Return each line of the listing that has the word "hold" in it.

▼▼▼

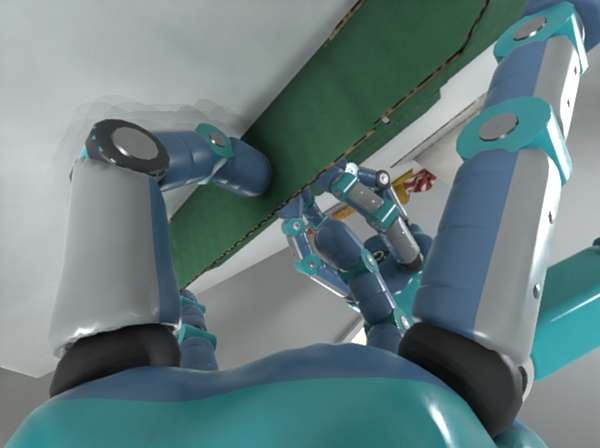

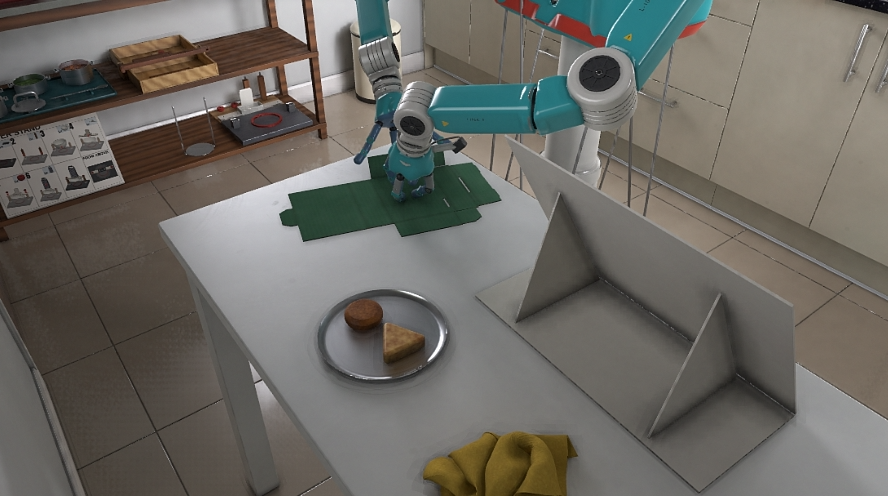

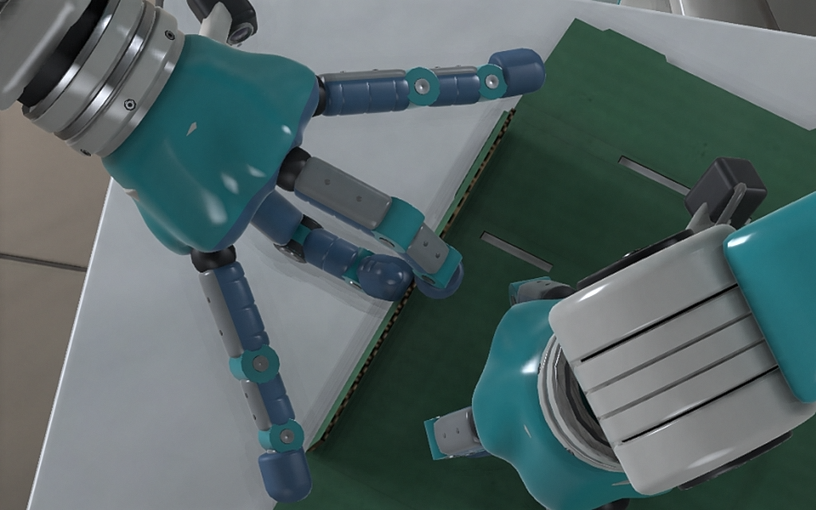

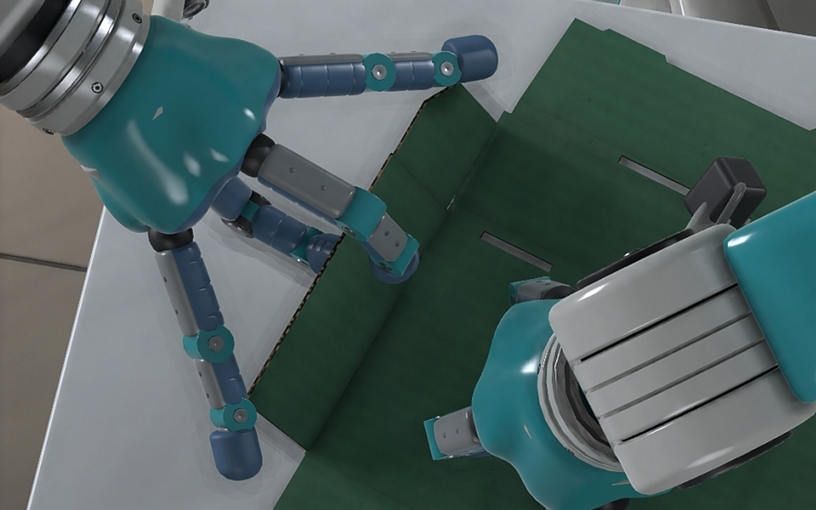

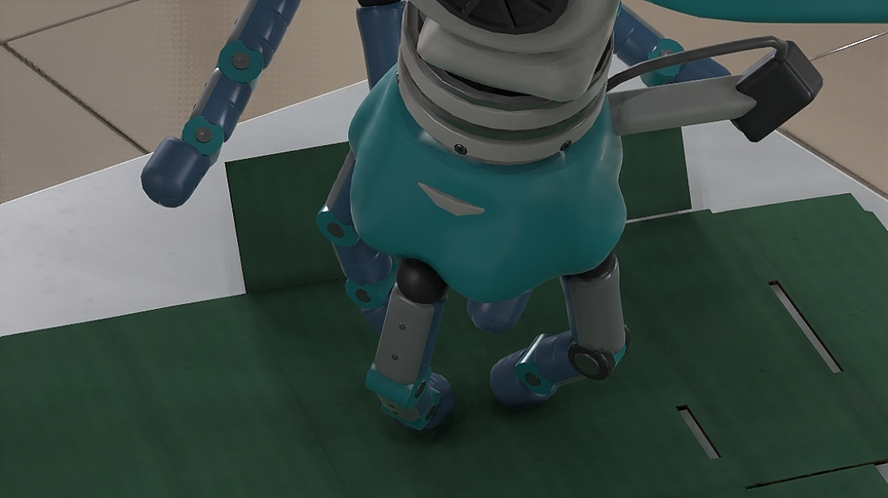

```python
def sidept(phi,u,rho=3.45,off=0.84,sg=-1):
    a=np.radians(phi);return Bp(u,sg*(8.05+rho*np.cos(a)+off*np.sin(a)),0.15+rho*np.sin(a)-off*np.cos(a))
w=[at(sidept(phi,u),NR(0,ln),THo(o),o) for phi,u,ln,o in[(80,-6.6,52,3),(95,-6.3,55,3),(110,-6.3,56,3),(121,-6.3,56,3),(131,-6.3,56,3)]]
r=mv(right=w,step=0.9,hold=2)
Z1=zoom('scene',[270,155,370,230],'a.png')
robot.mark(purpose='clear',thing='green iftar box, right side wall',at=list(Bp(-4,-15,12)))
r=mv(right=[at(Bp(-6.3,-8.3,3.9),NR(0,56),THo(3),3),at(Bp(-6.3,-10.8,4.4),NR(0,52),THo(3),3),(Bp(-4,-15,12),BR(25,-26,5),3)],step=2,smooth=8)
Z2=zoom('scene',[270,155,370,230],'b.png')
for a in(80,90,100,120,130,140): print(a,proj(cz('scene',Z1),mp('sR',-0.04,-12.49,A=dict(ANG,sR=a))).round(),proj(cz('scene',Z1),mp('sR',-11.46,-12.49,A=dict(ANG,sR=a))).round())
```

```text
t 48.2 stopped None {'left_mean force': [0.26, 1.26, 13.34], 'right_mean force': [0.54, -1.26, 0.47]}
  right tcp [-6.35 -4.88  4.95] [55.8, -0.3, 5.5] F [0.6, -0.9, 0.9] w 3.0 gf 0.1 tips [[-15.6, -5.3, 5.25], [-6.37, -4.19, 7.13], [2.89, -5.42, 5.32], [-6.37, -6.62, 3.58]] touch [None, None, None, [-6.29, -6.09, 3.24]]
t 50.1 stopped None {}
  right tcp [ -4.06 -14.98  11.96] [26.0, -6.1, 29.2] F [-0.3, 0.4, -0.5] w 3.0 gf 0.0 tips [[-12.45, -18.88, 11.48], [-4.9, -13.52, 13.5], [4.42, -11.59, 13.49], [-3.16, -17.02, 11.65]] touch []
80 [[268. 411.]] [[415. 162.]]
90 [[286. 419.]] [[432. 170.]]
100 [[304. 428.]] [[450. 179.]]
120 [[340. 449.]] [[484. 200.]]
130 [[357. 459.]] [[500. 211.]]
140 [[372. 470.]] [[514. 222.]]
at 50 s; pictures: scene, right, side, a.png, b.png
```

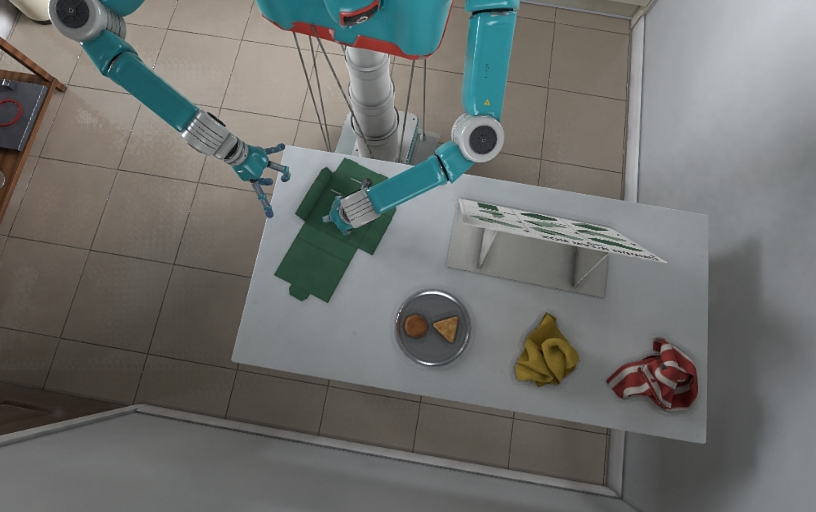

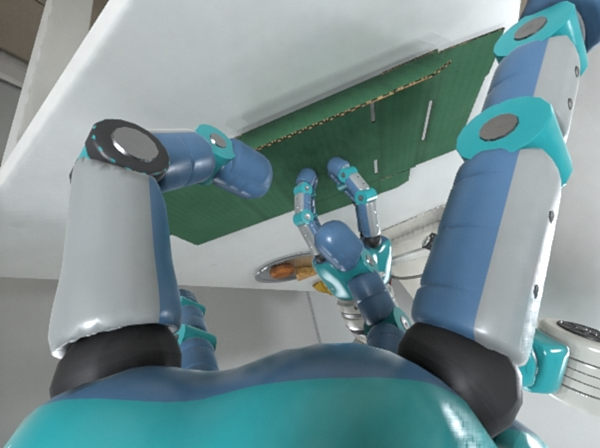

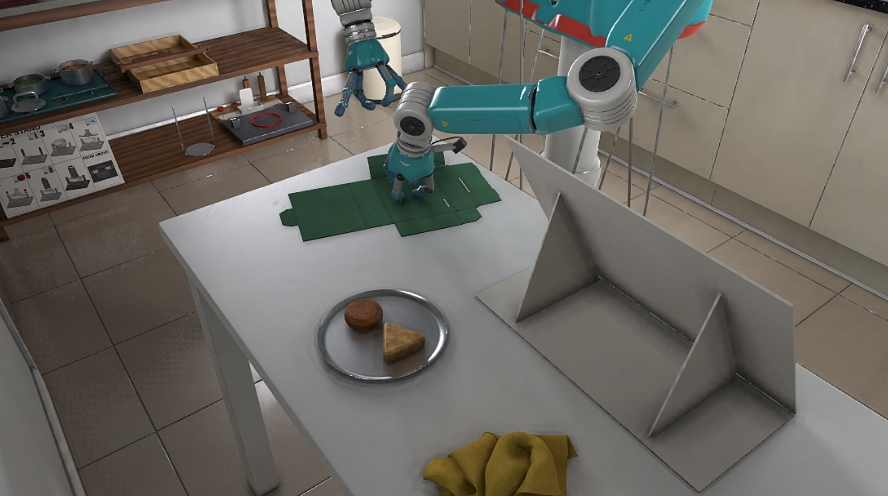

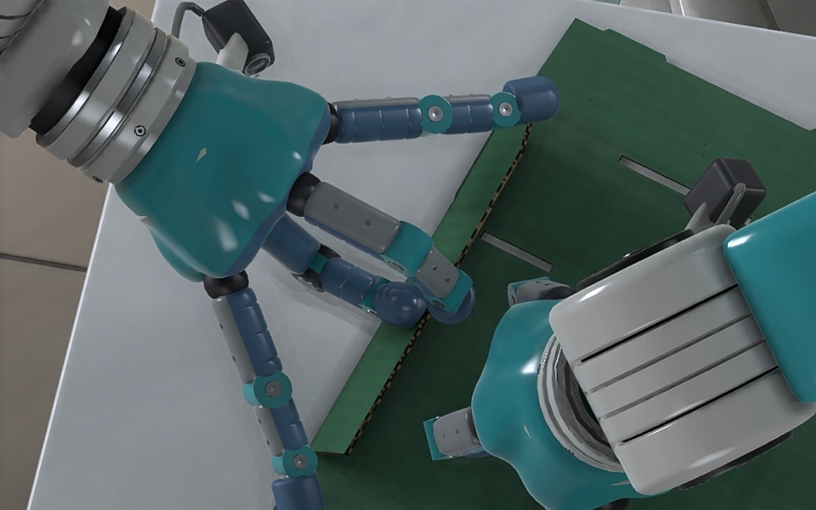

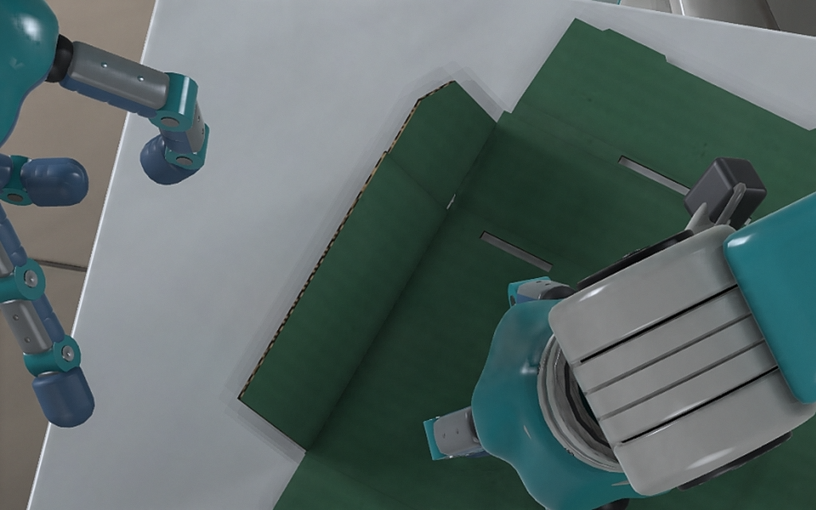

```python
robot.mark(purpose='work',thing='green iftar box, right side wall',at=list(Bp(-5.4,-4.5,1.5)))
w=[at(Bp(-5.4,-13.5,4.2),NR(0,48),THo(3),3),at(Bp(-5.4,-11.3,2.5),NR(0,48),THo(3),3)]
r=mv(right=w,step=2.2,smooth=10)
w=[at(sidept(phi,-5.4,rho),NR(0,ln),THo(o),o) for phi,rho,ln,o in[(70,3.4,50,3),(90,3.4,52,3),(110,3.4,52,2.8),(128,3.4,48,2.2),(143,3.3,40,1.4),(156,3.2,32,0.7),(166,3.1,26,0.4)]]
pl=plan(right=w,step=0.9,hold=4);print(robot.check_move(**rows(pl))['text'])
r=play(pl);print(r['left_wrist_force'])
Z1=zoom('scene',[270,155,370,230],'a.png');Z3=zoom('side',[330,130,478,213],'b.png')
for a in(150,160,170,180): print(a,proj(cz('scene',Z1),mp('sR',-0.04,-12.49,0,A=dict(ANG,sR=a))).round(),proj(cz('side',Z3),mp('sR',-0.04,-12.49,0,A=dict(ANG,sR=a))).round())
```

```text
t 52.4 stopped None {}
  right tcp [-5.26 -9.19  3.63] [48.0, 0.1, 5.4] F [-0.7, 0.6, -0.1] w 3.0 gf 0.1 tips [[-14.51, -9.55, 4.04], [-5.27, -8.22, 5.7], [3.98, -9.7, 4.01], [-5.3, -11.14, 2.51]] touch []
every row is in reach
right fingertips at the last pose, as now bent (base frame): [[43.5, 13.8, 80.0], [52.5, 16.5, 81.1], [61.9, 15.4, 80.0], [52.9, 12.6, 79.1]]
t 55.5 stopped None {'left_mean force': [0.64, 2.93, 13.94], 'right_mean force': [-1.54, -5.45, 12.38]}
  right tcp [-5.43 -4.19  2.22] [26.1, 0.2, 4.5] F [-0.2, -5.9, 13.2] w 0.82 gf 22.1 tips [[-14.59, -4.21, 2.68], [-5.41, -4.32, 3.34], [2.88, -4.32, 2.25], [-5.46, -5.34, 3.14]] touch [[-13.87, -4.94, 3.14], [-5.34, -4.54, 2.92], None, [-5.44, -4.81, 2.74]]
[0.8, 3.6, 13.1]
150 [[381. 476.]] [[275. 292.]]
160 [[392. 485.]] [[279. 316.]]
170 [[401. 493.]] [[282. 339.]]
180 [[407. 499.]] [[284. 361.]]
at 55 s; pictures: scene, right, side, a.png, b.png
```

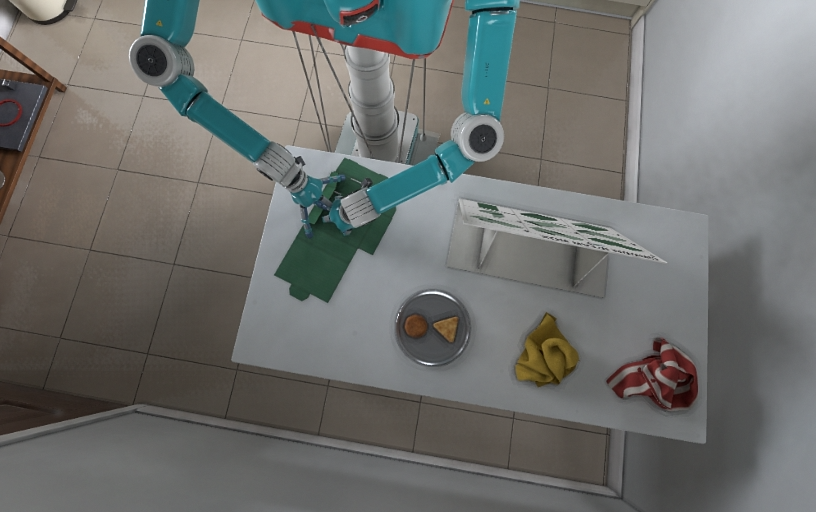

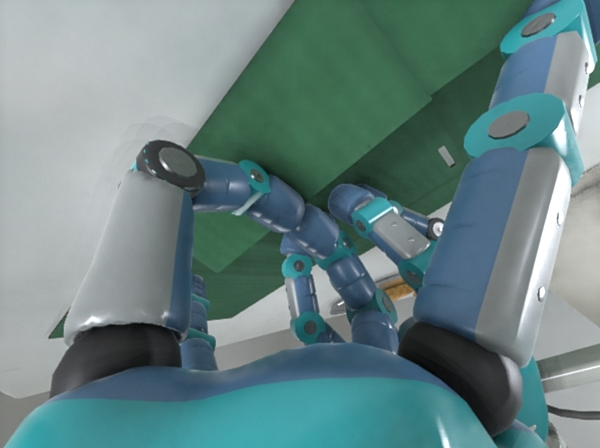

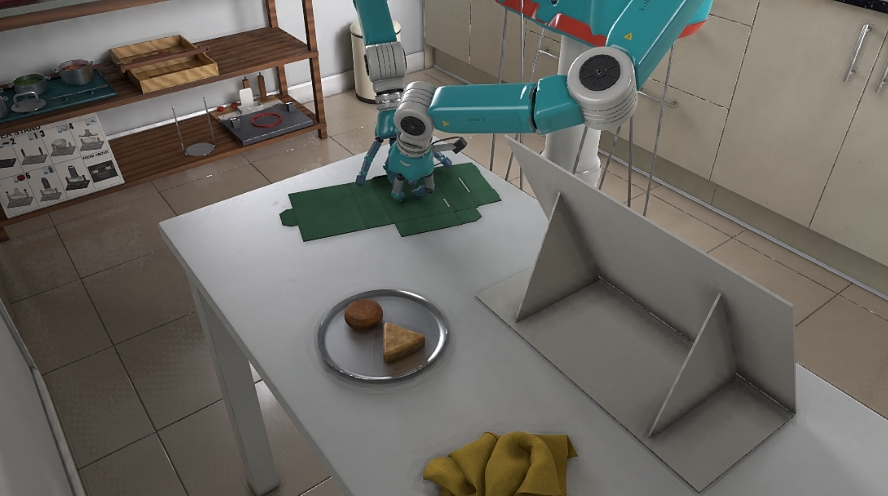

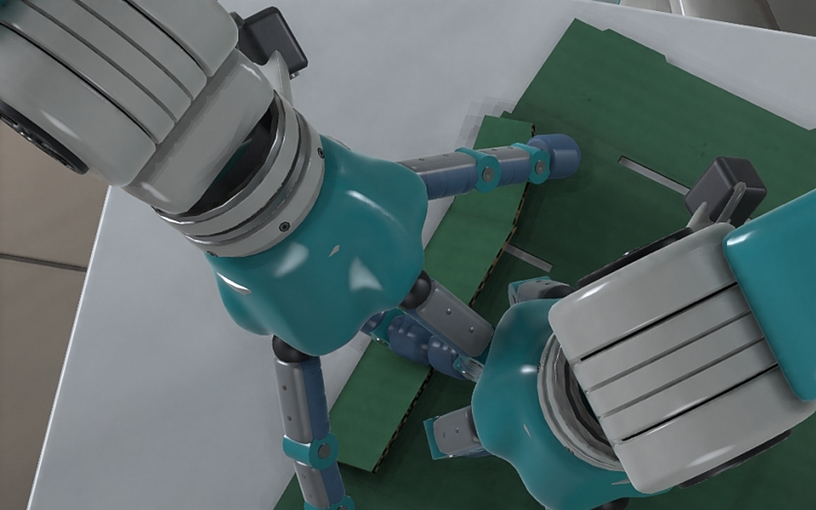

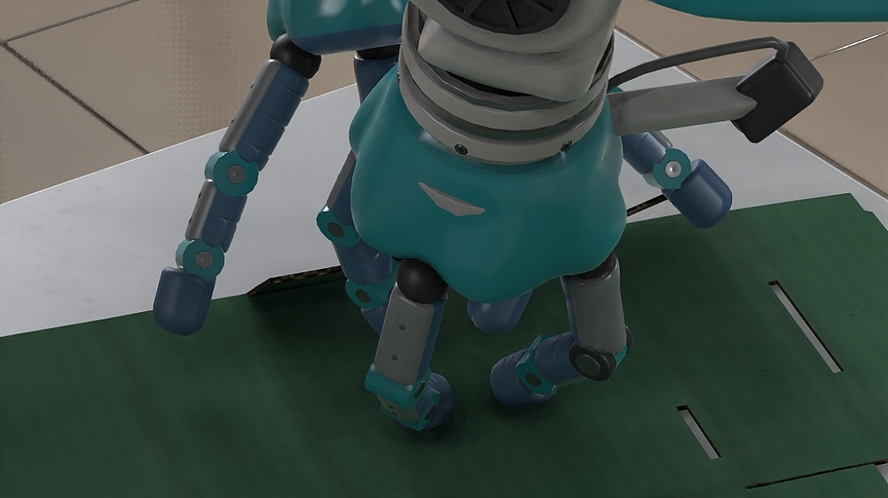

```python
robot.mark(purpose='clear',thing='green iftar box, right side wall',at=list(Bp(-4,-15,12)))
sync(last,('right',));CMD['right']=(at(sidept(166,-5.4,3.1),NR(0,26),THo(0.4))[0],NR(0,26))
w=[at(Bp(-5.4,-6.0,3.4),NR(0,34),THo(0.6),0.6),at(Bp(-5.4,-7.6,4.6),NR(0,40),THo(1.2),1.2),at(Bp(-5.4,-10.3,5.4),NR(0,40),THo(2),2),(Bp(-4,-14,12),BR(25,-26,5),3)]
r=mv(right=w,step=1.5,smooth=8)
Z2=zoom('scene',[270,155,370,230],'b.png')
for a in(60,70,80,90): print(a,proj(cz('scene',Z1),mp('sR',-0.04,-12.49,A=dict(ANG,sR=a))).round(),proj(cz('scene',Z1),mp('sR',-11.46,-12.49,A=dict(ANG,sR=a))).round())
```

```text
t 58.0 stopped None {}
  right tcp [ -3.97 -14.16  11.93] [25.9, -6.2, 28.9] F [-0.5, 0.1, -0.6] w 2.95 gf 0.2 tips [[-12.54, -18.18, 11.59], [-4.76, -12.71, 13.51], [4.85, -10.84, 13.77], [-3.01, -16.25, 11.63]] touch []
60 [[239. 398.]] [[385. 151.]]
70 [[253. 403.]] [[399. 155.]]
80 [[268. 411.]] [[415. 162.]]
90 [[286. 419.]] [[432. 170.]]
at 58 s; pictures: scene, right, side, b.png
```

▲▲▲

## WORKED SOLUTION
r=mv(right=w,step=0.9,hold=2)
pl=plan(right=w,step=0.9,hold=4);print(robot.check_move(**rows(pl))['text'])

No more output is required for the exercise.